Revealed: why cats hate each other

Tonight's Horizon on BBC Two, Cat Watch 2014, gets into the antisocial minds of our feline friends

Cat Watch 2014: the New Horizon Experiment follows 100 cats in different locations in Sussex over three nights.
Cat Watch 2014: the New Horizon Experiment follows 100 cats in different locations in Sussex over three nights. Photo: BBC
 
What is Cat Watch 2014?
The new Horizon cat experiment – according to the subtitle.
What’s the old cat experiment?
Last year Horizon carried out an experiment into how our cats behave when they think we’re not watching. The Secret Life of the Cat attached GPS trackers and cat-cams to 50 felines in a Surrey village and followed them as they went about their days – and nights – hunting, fighting, eating and sleeping.
What’s new about the new one?
This year, the investigation has been expanded. In Cat Watch 2014 we follow, over three nights, 100 cats in different locations in Sussex – city, coastal village and rural farm. So, it was one village and 50 cats; now it’s three places, and 100 cats.

Has the new experiment actually found out anything new?
The series’s big revelation is that when cats appear to misbehave for their own superior amusement, they’re actually stressed. If they’re darting around and sniffing things, urinating where they’re not supposed to and generally behaving erratically, it’s almost always because something in their environment has changed and their sense of security has been compromised.

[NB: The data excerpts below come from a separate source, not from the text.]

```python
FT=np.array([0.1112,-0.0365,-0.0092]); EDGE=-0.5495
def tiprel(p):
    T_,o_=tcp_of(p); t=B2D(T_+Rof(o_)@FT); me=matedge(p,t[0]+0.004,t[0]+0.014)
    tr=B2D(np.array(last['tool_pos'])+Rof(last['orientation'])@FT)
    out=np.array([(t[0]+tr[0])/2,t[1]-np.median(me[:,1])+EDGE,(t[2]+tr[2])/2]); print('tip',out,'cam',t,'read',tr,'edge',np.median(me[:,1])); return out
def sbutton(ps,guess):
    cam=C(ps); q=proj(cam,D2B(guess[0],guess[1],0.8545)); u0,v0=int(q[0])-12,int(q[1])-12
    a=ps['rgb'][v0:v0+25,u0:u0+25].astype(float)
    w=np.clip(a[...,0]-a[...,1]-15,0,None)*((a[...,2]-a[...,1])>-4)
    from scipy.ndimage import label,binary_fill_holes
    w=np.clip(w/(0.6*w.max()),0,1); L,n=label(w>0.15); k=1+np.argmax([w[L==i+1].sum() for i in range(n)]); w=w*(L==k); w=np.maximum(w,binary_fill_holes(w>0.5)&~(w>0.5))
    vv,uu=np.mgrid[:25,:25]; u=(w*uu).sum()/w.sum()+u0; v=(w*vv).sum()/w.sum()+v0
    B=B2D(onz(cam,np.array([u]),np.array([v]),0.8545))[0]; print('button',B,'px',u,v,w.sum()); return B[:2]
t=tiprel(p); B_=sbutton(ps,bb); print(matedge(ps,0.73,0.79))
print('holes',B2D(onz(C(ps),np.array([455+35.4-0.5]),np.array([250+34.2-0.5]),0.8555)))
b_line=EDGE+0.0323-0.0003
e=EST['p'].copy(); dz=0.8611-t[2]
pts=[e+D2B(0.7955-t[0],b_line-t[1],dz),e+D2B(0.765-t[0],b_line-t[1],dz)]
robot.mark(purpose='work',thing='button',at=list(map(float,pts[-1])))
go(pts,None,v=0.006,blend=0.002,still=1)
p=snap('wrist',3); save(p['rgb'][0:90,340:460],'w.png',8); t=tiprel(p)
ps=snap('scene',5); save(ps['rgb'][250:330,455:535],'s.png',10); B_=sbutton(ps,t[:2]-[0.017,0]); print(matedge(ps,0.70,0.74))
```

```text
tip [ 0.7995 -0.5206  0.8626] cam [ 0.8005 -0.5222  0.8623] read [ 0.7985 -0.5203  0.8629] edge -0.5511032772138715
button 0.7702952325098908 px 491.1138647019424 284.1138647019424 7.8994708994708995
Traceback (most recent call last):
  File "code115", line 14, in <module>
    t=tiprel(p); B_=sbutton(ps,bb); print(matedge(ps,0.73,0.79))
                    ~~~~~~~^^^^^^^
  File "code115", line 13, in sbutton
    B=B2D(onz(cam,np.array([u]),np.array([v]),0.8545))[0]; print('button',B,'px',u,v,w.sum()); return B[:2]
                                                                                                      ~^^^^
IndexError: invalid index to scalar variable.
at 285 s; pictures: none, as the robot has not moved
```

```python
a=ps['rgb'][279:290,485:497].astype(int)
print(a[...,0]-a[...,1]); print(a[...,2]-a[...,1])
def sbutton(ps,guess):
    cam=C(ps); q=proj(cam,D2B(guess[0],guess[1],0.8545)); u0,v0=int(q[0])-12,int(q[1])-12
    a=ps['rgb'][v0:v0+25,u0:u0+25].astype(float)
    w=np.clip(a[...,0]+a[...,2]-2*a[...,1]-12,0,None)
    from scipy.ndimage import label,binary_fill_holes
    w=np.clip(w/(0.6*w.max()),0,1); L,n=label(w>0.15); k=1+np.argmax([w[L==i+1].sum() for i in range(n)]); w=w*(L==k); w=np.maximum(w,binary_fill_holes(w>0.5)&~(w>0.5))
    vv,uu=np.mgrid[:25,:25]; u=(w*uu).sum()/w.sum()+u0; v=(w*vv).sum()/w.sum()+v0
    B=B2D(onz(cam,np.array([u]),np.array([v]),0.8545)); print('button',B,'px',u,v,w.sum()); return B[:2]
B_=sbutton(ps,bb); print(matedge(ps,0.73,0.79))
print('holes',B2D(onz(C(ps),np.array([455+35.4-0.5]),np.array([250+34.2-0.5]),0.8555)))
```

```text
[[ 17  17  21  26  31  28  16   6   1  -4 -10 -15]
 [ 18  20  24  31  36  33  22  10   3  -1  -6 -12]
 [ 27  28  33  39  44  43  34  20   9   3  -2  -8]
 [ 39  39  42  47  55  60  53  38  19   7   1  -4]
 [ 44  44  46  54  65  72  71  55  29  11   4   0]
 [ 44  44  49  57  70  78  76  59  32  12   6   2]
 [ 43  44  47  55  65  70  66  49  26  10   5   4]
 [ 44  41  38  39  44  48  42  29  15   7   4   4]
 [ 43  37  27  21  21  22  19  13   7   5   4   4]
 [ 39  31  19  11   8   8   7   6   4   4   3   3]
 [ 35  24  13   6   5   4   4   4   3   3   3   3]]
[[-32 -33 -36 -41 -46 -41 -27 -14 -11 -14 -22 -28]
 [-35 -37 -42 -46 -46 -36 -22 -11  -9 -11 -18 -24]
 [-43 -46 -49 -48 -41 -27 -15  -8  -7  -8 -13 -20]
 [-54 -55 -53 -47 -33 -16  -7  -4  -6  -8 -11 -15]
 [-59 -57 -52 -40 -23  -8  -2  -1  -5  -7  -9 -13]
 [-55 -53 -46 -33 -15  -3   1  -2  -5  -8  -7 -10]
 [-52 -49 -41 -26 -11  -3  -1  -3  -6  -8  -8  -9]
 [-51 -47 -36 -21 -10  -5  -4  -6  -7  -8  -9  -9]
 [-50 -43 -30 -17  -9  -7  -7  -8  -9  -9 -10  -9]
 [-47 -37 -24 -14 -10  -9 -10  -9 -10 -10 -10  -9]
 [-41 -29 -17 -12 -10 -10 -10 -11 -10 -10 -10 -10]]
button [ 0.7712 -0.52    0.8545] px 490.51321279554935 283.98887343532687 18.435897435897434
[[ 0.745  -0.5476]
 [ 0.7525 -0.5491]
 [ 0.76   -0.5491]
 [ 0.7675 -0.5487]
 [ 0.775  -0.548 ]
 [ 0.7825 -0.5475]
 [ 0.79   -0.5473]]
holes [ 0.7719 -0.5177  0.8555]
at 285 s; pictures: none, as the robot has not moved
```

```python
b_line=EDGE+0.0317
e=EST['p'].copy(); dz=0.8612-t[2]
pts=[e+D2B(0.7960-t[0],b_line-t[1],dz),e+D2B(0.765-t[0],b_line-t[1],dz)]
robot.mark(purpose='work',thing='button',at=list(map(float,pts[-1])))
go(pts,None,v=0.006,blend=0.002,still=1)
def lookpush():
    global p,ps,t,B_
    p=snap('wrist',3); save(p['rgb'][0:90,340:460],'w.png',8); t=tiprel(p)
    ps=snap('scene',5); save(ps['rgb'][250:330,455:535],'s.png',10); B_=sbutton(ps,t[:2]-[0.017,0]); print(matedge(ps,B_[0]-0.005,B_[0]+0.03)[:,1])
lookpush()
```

The source of stress that most encompasses all of these feelings is the presence of other cats, and the rapidly escalating problem of feline overpopulation is making things worse for the misunderstood fluffball who just wants to be alone. “The thing that really stuck out for me was the sheer number of cats that exist in urban areas,” says Dr Sarah Ellis, a leading expert on feline behaviour who concentrated her efforts on a built-up area of central Brighton for the programme. “The density is unbelievable and the fact that so many of the cats living there cope so well is nothing short of remarkable.”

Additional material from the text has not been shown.